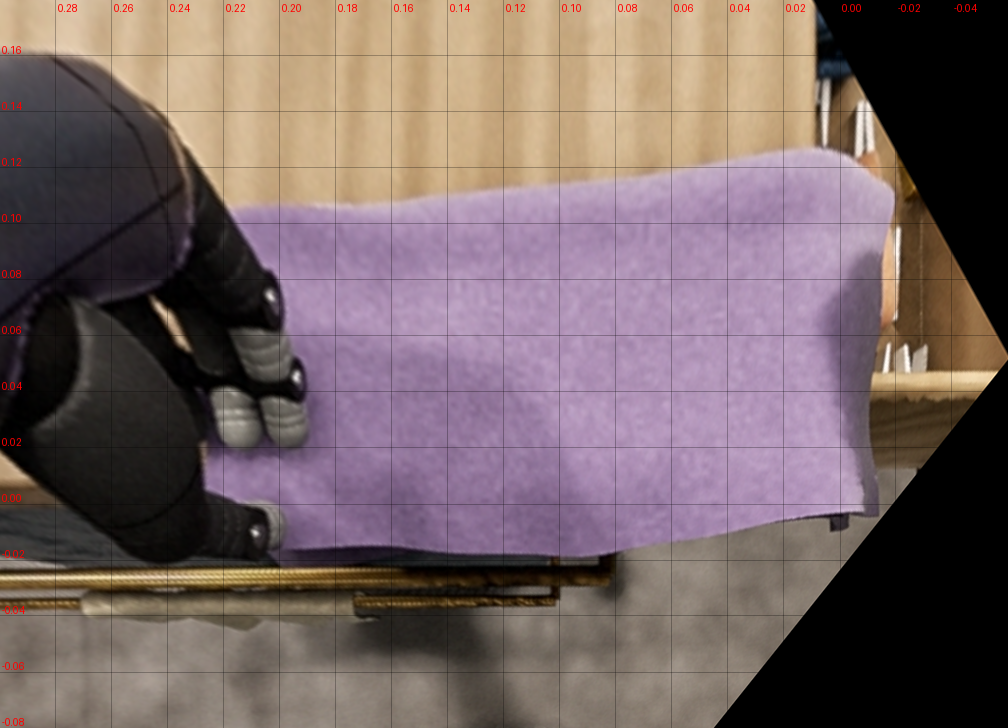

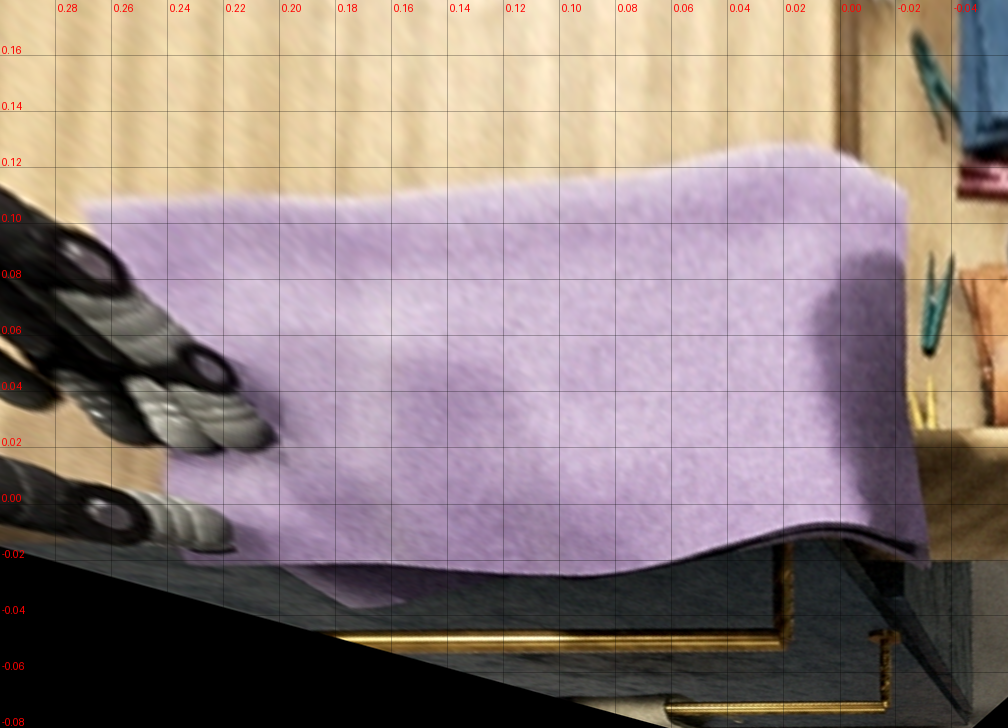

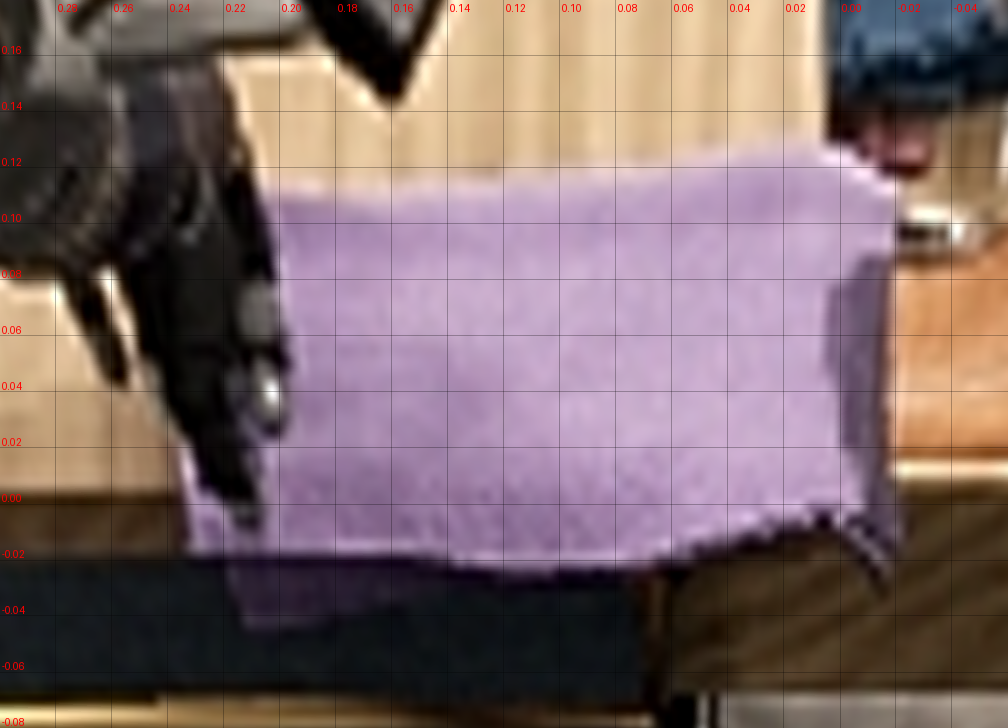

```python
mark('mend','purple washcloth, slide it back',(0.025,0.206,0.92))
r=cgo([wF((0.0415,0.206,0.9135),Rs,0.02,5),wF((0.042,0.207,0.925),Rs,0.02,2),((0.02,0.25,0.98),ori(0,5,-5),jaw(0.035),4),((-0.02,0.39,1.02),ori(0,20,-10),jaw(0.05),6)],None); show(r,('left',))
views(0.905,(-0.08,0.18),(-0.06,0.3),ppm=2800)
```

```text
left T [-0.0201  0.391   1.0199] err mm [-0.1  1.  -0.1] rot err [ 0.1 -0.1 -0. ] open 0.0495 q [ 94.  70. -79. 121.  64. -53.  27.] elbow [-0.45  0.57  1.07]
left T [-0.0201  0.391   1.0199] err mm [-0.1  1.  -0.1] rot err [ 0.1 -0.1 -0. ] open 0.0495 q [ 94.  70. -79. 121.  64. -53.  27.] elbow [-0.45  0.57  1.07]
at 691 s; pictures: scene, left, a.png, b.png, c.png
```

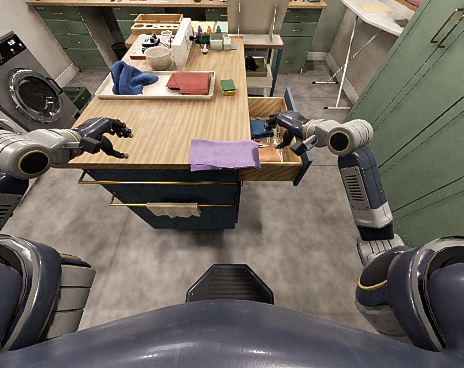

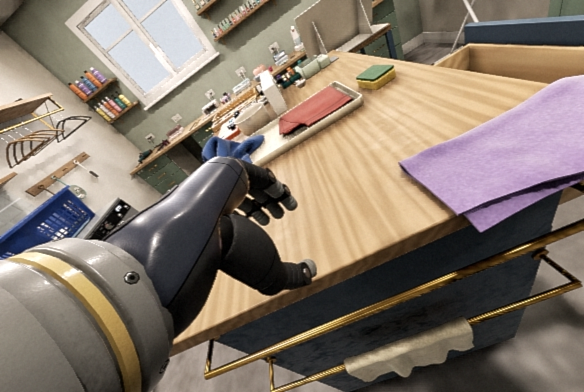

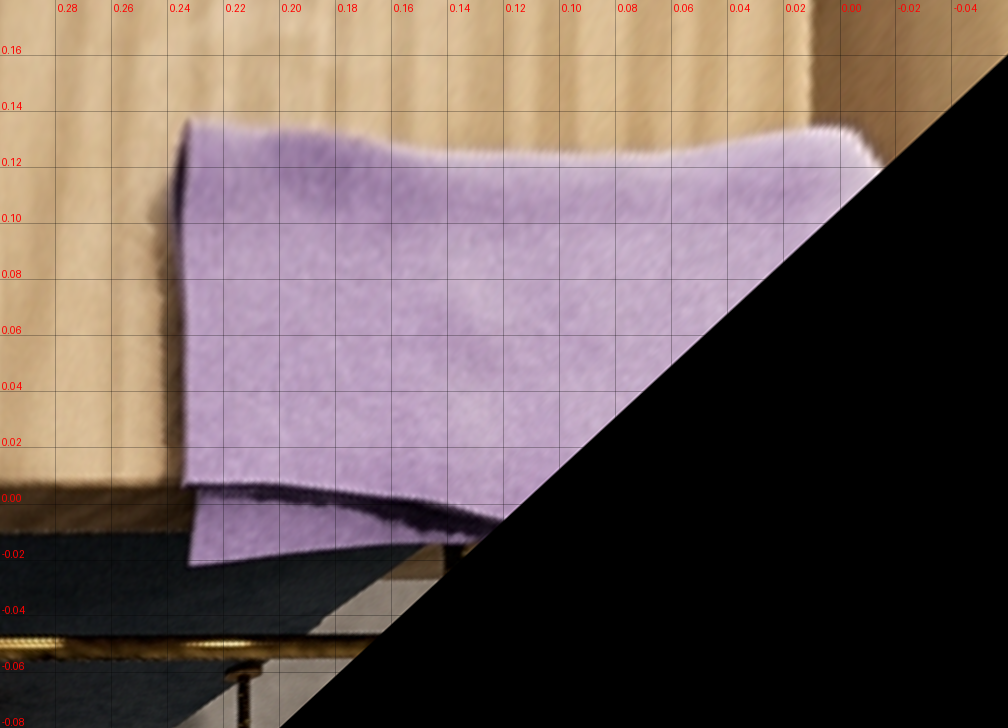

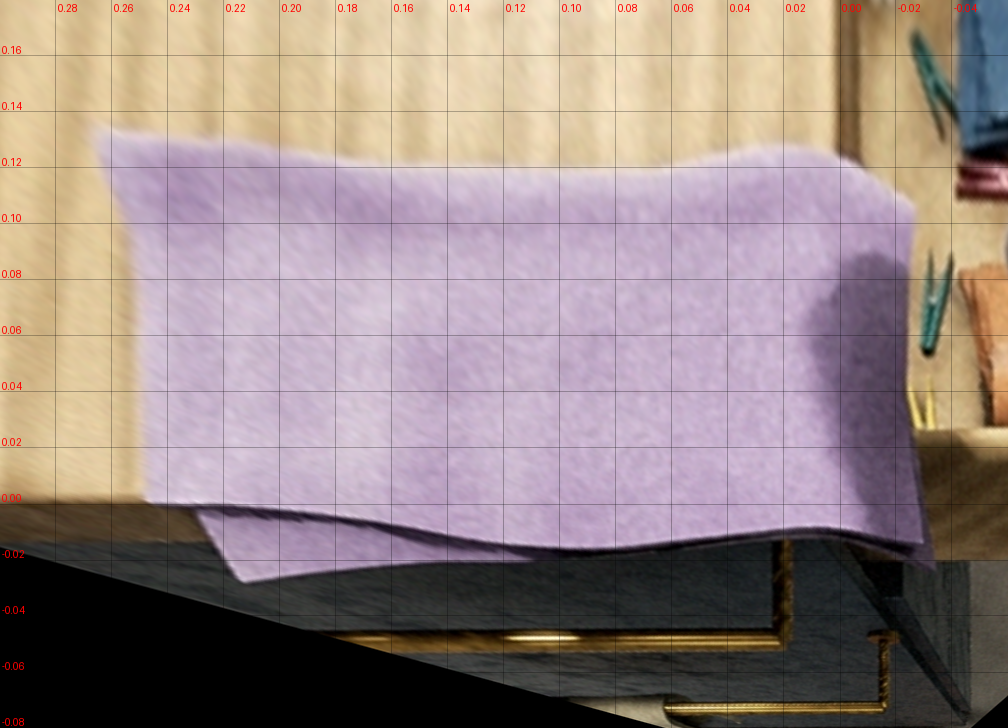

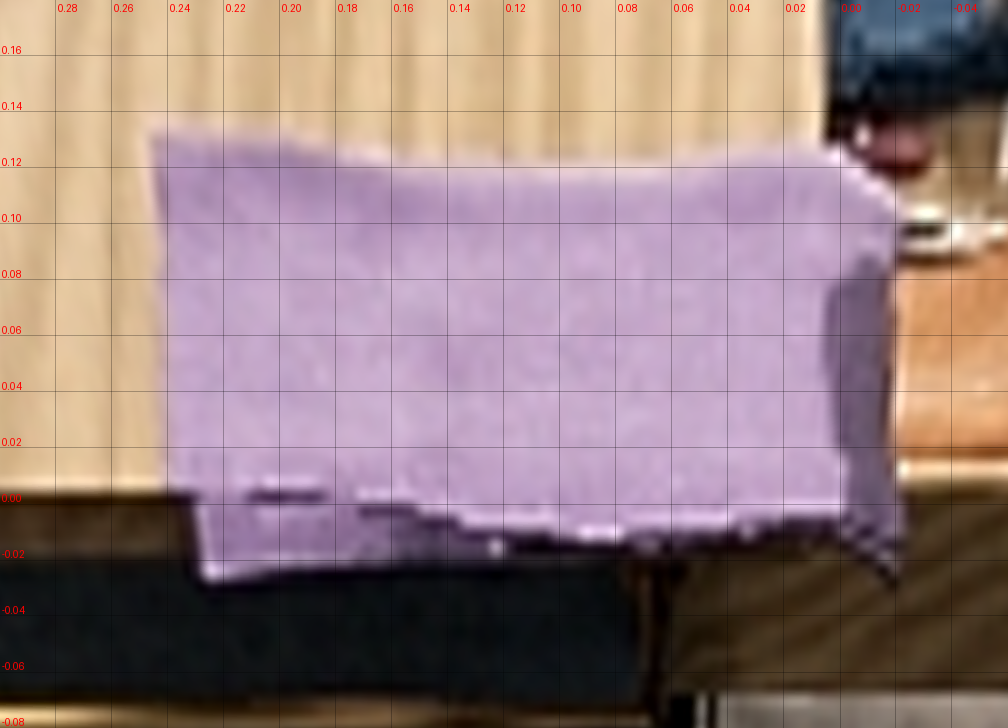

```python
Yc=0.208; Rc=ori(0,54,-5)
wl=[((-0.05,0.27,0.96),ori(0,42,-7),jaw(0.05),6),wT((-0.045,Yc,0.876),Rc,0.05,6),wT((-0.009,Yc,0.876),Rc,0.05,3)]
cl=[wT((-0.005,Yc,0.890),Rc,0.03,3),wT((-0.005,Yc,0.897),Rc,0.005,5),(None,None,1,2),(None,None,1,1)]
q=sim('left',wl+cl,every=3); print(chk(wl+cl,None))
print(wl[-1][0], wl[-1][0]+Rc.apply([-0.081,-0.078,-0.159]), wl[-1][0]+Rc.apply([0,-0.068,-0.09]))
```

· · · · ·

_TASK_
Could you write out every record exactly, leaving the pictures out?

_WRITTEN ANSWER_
```python
mark('mend','purple washcloth, slide it back',(0.025,0.206,0.92))
r=cgo([wF((0.0415,0.206,0.9135),Rs,0.02,5),wF((0.042,0.207,0.925),Rs,0.02,2),((0.02,0.25,0.98),ori(0,5,-5),jaw(0.035),4),((-0.02,0.39,1.02),ori(0,20,-10),jaw(0.05),6)],None); show(r,('left',))
views(0.905,(-0.08,0.18),(-0.06,0.3),ppm=2800)
```

```text
left T [-0.0201  0.391   1.0199] err mm [-0.1  1.  -0.1] rot err [ 0.1 -0.1 -0. ] open 0.0495 q [ 94.  70. -79. 121.  64. -53.  27.] elbow [-0.45  0.57  1.07]
left T [-0.0201  0.391   1.0199] err mm [-0.1  1.  -0.1] rot err [ 0.1 -0.1 -0. ] open 0.0495 q [ 94.  70. -79. 121.  64. -53.  27.] elbow [-0.45  0.57  1.07]
at 691 s; pictures: scene, left, a.png, b.png, c.png
```






```python
Yc=0.208; Rc=ori(0,54,-5)
wl=[((-0.05,0.27,0.96),ori(0,42,-7),jaw(0.05),6),wT((-0.045,Yc,0.876),Rc,0.05,6),wT((-0.009,Yc,0.876),Rc,0.05,3)]
cl=[wT((-0.005,Yc,0.890),Rc,0.03,3),wT((-0.005,Yc,0.897),Rc,0.005,5),(None,None,1,2),(None,None,1,1)]
q=sim('left',wl+cl,every=3); print(chk(wl+cl,None))
print(wl[-1][0], wl[-1][0]+Rc.apply([-0.081,-0.078,-0.159]), wl[-1][0]+Rc.apply([0,-0.068,-0.09]))
```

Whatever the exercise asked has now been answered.